When I was 20 years old one of my Docs told me I had "tachycardia on mild "exertion" ... I never had a label of POTS until about half dozen years ago. So in the near 20 years prior I simply had times when I was very ill and could not function, sprinkled with times when I was very functional. I never believed I had a chronic illness, I thought I just had "frequent" illnesses. I didn't even relate one episode to another since they each had some subtle differences (though always the orthostatic intolerance ... but heck sick people lie around alot right? ... or so I thought.)

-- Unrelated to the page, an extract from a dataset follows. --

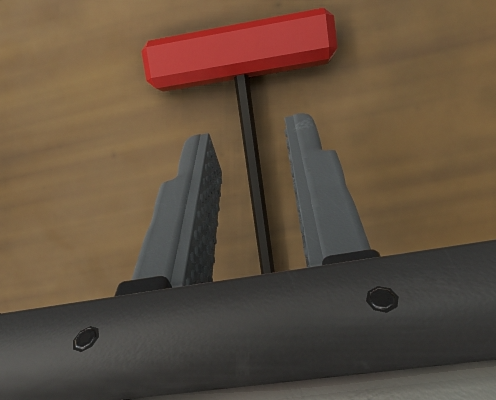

I wonder, what life would have been like if I had a "diagnosis" at age 20. If someone looked into a crystal ball and said "You have a permanent and life long dysfunction of your autonomic system. You will have years, sometimes only months of feeling relatively normal followed by months (occasionally years -- yikes!) of times when you can barely walk at all."

How would I have changed my life's plans? Well I would have made sure I had better disability insurance for one thing! ;) But what about my decision to have three children? Take on a challenging and stress filled career? Marry a man whose own life would be forever changed because of the burden living with a chronically ill wife? And what decision would HE have made if he knew then what he knows now?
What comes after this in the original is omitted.